Phase correction for collision model analysis and enhanced resolving power of fourier transform ion cyclotron resonance mass spectra.

Abstract

Phase correction of FT-ICR data yields an absorption spectrum that offers a gain by up to a factor of 2 in mass resolving power (at half-maximum peak height), compared to conventional magnitude-mode display. That improvement is equivalent to doubling the applied magnetic field strength, without loss in signal-to-noise (S/N) ratio, provided that the time-domain data are padded with an equal number of zeroes before FFT. Our simple, visual, user-interactive algorithm quickly corrects for zero-order and first-order variation of phase with frequency.
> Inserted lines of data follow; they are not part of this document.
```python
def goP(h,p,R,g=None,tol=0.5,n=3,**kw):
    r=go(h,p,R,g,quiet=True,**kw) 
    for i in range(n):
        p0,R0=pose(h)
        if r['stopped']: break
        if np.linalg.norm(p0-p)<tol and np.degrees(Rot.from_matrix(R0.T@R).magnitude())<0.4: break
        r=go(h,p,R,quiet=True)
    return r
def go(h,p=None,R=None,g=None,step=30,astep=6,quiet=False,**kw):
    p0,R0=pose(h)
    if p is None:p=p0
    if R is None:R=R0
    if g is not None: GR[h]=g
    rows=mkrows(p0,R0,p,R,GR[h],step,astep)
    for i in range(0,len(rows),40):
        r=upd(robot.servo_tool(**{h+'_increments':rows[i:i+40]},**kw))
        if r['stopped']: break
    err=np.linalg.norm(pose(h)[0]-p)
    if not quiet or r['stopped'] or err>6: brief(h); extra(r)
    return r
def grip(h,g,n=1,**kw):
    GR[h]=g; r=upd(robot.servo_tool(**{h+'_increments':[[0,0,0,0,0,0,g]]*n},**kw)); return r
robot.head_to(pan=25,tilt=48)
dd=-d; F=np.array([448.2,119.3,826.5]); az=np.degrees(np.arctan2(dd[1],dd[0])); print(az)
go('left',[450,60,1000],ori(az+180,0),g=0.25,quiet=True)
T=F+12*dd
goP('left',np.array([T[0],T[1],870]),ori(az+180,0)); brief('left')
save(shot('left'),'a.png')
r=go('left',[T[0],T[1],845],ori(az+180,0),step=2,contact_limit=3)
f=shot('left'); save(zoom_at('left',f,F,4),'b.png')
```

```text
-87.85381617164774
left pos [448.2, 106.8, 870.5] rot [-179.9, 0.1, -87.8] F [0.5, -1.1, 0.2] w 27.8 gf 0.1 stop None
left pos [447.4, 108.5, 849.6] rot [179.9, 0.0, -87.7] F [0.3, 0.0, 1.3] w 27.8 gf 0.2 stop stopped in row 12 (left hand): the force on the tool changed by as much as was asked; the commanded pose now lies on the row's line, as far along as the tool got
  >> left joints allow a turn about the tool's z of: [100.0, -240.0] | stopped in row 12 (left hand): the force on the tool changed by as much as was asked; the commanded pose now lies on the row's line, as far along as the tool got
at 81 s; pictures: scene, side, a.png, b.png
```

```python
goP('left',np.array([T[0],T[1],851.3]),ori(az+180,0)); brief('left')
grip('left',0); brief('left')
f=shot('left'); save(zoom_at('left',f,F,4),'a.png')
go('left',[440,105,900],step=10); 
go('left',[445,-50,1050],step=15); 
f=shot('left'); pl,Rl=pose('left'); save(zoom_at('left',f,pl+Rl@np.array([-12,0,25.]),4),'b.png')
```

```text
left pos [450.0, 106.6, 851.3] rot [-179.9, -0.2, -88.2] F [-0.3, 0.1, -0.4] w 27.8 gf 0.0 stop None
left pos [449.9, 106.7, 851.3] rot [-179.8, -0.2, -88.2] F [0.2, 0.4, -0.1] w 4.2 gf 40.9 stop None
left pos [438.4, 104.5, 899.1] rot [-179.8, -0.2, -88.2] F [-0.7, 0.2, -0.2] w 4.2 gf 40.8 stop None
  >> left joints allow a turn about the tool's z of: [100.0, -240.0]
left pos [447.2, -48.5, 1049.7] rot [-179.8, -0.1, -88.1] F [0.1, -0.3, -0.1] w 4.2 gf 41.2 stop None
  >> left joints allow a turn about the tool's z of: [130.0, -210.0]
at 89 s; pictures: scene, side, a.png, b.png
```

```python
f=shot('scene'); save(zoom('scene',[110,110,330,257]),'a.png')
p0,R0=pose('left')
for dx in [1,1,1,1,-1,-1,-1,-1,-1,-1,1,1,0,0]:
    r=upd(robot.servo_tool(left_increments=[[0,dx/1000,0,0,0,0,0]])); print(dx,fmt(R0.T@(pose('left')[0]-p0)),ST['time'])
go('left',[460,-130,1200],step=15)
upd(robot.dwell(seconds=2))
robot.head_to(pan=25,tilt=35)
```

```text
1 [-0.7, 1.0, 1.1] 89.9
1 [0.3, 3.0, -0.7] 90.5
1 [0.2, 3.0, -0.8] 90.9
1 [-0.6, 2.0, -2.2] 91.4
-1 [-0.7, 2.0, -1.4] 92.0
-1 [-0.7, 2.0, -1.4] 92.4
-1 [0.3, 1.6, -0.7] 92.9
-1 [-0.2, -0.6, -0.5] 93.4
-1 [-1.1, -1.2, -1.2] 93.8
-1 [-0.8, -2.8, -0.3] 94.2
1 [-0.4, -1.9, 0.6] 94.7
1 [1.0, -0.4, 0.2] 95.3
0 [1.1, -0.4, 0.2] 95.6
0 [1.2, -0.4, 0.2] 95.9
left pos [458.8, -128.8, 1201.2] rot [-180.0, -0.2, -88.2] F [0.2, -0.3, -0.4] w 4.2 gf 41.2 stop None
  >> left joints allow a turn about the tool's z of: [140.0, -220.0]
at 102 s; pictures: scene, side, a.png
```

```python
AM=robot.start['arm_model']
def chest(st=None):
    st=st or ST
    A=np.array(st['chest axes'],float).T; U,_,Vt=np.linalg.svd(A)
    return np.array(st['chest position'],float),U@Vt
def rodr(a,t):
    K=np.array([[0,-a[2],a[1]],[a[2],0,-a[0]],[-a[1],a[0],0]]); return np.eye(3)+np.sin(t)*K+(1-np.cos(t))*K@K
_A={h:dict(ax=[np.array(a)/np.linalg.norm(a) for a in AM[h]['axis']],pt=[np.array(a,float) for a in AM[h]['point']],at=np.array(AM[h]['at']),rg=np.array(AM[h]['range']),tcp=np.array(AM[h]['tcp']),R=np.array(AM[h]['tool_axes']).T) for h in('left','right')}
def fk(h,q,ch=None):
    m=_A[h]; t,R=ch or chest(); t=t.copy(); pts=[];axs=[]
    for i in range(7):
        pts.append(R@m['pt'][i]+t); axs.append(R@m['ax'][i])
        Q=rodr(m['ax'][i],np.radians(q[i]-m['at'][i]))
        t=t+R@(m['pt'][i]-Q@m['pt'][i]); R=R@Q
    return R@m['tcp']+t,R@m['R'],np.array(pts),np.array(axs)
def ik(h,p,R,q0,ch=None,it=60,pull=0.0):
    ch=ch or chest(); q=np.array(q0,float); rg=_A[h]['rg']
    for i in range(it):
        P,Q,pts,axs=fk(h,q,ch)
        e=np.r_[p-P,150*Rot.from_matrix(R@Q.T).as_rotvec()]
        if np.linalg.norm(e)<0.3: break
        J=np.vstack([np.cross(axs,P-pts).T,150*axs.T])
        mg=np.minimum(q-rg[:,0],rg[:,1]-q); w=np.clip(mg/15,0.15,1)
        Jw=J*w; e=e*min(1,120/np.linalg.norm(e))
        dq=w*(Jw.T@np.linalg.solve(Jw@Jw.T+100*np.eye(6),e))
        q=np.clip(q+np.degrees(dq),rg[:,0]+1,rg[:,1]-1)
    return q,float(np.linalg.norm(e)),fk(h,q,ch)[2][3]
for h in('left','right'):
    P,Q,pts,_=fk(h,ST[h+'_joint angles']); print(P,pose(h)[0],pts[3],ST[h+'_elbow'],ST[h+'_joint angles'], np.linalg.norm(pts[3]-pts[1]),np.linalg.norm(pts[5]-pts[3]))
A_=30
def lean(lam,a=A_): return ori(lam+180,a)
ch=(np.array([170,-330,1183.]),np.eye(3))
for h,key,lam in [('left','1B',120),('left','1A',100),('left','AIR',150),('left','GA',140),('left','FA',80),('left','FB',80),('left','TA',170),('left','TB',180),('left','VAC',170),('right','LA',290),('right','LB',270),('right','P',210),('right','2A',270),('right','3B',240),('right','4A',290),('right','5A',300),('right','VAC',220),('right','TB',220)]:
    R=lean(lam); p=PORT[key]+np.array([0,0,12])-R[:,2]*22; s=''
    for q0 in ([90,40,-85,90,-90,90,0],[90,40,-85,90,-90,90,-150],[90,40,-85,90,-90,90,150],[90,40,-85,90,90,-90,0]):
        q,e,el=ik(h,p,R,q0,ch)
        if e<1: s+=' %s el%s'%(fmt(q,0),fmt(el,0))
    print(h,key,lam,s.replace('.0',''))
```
We find that the theoretical mass resolving power enhancement for pressure-limited absorption-mode over magnitude-mode line shape depends on the collision mechanism: factor of 1.40 for hard sphere vs 3(1/2) for Langevin (ion: induced dipole). Thus, the experimental enhancement in mass resolving power (factor of 1.43 +/- 0.09) for isotopically resolved peaks in the FT-ICR mass spectra of electrosprayed bovine carbonic anhydrase (approximately 29 kDa) directly supports the hard-sphere collision model. Optimal implementation of phasing requires the following: (a) a delay between excitation and detection of less than half of one sampling interval to avoid baseline "roll" and Gibb's oscillations; (b) accurate analog-to-digital conversion; (c) a sufficiently long acquisition period to yield several data points per absorption-mode peak width at half-maximum peak height; and (d) avoidance of FT-ICR apodization functions (e.g., Hamming and Hanning) that suppress the initial time-domain data. Pulsed single-frequency excitation (duration much less than the reciprocal of the Nyquist bandwidth) can eliminate higher than first-order variation of phase with frequency. Phased FT-ICR spectra should prove especially desirable for analysis of complex mixtures, for resolving isotopic distributions in electrosprayed multiply charged macromolecules and for characterizing ion collisions (and thus ion size and shape).